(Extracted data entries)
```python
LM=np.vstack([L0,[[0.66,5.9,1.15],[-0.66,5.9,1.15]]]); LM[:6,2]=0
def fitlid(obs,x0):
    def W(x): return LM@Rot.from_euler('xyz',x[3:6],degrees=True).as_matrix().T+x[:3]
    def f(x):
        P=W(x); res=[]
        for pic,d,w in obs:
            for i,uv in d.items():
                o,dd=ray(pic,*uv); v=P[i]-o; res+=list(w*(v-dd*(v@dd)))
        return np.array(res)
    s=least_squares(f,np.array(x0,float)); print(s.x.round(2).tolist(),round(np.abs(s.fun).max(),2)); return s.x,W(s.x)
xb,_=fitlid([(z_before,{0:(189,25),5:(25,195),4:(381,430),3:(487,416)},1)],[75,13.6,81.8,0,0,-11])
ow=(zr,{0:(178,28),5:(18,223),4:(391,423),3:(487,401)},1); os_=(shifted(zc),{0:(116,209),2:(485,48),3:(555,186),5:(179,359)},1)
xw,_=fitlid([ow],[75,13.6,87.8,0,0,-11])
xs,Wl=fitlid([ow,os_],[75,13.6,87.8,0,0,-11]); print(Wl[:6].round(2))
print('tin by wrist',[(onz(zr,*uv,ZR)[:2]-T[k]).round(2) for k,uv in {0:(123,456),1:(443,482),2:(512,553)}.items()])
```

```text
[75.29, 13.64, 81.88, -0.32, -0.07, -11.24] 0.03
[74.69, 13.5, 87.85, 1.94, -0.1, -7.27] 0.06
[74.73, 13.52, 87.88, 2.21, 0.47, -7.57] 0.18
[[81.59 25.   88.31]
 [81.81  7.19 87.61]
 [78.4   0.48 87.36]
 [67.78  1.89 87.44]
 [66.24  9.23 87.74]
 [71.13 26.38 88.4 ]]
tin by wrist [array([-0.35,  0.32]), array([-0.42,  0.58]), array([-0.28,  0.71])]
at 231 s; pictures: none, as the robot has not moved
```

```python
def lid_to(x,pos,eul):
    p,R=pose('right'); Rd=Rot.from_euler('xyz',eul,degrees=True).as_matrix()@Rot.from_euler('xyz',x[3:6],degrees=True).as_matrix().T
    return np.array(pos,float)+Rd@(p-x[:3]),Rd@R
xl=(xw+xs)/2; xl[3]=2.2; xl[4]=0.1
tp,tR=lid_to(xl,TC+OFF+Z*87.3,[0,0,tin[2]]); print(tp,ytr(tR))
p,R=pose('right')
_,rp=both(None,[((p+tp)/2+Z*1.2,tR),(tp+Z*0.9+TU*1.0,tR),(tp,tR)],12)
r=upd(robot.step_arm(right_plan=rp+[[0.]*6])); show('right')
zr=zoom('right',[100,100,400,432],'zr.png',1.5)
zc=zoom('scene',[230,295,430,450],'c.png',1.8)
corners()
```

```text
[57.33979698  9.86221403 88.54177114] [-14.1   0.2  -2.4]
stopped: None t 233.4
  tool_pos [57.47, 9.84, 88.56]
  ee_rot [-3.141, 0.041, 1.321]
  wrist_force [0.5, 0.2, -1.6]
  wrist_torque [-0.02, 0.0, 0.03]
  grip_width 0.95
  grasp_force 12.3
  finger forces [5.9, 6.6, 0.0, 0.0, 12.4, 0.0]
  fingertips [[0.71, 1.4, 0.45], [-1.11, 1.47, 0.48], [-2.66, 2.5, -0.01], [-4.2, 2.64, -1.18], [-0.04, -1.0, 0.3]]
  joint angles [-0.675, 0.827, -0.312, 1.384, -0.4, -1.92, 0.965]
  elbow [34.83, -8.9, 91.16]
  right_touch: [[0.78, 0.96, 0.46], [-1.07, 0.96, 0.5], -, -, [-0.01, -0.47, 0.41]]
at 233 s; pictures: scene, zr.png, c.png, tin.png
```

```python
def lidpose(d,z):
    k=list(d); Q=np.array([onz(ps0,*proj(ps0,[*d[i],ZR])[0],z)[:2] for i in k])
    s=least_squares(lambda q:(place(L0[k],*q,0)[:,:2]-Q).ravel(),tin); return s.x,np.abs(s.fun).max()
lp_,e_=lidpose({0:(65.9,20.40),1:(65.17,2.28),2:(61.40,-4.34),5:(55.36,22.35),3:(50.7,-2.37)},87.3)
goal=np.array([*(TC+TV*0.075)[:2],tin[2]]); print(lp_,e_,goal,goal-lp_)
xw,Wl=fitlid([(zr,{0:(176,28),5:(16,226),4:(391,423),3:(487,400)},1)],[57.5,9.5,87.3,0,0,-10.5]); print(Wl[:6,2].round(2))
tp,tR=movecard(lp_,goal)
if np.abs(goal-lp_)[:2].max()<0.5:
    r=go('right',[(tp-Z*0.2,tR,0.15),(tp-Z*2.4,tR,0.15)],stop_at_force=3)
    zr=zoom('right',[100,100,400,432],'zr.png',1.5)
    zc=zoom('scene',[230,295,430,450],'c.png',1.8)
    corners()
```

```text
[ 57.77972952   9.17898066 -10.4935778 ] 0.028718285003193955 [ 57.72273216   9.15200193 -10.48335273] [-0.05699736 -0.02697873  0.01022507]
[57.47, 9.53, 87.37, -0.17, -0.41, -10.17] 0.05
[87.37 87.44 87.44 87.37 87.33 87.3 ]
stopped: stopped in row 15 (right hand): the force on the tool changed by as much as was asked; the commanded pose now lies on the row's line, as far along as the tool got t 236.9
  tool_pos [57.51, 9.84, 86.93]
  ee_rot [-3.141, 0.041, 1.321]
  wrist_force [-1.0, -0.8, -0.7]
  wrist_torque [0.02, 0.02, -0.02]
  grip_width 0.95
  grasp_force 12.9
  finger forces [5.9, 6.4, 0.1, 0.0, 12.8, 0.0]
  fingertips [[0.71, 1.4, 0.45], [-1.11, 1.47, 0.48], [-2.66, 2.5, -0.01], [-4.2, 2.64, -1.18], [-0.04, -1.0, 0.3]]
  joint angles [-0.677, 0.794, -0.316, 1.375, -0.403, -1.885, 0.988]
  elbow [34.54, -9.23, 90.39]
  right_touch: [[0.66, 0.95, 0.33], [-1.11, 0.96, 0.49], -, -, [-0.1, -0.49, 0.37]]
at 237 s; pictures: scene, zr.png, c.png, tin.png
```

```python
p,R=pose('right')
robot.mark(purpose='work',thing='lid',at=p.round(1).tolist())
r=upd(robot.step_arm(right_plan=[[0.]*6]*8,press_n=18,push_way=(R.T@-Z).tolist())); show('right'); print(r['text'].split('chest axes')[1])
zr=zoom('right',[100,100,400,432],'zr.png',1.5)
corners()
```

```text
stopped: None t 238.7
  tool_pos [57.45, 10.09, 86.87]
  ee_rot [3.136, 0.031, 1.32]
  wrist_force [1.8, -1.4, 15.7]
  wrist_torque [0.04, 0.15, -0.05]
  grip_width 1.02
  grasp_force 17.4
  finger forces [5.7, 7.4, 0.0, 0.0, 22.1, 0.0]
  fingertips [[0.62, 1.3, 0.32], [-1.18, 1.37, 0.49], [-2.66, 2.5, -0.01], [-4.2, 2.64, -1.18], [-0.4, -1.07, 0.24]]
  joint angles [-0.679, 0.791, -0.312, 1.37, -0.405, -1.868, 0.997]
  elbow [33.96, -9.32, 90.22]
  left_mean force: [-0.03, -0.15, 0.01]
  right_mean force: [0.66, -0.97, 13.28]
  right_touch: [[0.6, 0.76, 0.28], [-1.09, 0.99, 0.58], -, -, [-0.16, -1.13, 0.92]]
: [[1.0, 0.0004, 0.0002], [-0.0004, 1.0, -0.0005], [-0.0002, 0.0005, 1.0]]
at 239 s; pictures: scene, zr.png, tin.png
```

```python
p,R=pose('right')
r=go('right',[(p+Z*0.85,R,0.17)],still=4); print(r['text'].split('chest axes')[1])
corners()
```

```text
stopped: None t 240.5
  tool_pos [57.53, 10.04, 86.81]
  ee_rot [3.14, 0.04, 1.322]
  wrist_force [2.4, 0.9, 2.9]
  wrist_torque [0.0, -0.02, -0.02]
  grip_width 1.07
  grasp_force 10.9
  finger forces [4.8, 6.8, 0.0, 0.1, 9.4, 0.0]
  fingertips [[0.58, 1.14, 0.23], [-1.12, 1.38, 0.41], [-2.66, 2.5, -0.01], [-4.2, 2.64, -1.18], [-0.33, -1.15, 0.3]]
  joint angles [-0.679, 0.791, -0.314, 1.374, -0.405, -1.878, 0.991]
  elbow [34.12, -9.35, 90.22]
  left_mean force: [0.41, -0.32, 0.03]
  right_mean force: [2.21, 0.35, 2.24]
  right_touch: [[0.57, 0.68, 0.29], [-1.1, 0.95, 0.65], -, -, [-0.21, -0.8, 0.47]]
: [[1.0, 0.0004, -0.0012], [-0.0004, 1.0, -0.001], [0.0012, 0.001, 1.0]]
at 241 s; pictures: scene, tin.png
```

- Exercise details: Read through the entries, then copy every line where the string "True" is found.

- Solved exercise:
    def W(x): return LM@Rot.from_euler('xyz',x[3:6],degrees=True).as_matrix().T+x[:3]
    p,R=pose('right'); Rd=Rot.from_euler('xyz',eul,degrees=True).as_matrix()@Rot.from_euler('xyz',x[3:6],degrees=True).as_matrix().T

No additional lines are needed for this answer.